学生「名護出身なんですけど、こういう(劇を)してるなかで名護にセスナが落ちたって聞いた。宜野湾にヘリが落ちたってのを高校生の時にきいて、本当にすごいことなんだけど、(事故を)客観的に見てる部分があって、それが名護での墜落を聞いたときにやっと主体的にとらえられた」

『私は基地が必要って思うけど、それは私だけではないんだよ。私みたいに基地のおかげで生活が成り立ってる人は沢山いる。基地がない方がいいって思うのは当然のことと思う。でも私は先生の話を聴いても基地反対にはならないな』

学生「基地賛成、イコール基地問題について考えてないっていう考えだった。基地反対の人こそ問題をしっかり考えてる、そういう意識が自分の中にあった。賛成には賛成の立場の人のしっかりした考えがあるし、反対には反対の立場がある。そのなかでどのように平和をつくっていくかということが大事、反対だけが答えじゃないと思った」

観客「いつ(米軍機が)墜落してもおかしくない状況なので、本当にこの喜劇は面白かったんですけど、自分は怖いなと思った」

観客「自分も当時その現場にいたので、そのときの緊張感とか恐怖がすごく伝わってくる劇だったと思います。こうやって常に在校生がそれ(記憶)を引き継いでくれればうれしく思います」

気持ちの中では基地反対の気持ちのほうが強かったという阿波根さんですが、意識して中立の立場で劇を作り、そして「事故」ではなく、常に「事件」という言葉をつかって様々な問題が入り組んだこの事故を表現しました。

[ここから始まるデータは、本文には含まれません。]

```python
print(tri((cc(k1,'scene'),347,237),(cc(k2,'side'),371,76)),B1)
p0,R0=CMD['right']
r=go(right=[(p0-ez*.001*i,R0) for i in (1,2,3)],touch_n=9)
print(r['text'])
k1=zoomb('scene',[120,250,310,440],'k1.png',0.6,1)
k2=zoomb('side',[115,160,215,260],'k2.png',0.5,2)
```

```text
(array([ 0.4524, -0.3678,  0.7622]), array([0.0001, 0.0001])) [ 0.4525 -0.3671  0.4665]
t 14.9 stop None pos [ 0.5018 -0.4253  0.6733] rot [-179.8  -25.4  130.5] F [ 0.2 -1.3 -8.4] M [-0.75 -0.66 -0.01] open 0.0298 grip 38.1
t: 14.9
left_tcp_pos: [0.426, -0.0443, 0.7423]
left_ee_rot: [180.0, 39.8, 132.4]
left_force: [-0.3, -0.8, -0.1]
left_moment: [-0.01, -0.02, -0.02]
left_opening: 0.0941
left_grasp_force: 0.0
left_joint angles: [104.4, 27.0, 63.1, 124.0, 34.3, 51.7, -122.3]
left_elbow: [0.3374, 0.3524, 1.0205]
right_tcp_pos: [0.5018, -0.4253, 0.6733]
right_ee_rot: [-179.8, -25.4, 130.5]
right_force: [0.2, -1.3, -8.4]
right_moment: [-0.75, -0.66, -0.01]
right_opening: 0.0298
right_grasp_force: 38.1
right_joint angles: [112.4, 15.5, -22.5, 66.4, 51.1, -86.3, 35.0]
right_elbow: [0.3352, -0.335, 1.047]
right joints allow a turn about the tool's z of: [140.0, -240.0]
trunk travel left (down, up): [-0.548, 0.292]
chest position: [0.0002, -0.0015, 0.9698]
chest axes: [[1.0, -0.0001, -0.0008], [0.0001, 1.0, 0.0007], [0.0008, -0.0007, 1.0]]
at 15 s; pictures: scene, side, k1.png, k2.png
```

阿波根さん「中立っていうけれど、それを表現するのは難しい。やっぱり反対の部分の気持ちが強いのかもしれません。ここではイベントとして考えるきっかけを提供してる。下の世代、自分たちと同じ沖国生の下の世代に伝わればいいと思う」

事故から4年、本当に月日の流れる速さを感じます。それと同時に、記憶の風化するスピードも私たちが思っている以上に早いのかもしれません。

「事故」ではなく「事件」という言葉を意識的に阿波根さんが使ったように、事故当時はアメリカと日本、そして沖縄とのいびつな関係が浮き彫りになりました。地位協定など、いまだ残るそれらの課題が解決されるまで等身大で考える彼らの試み、次の世代に引き継いでいってほしいものです。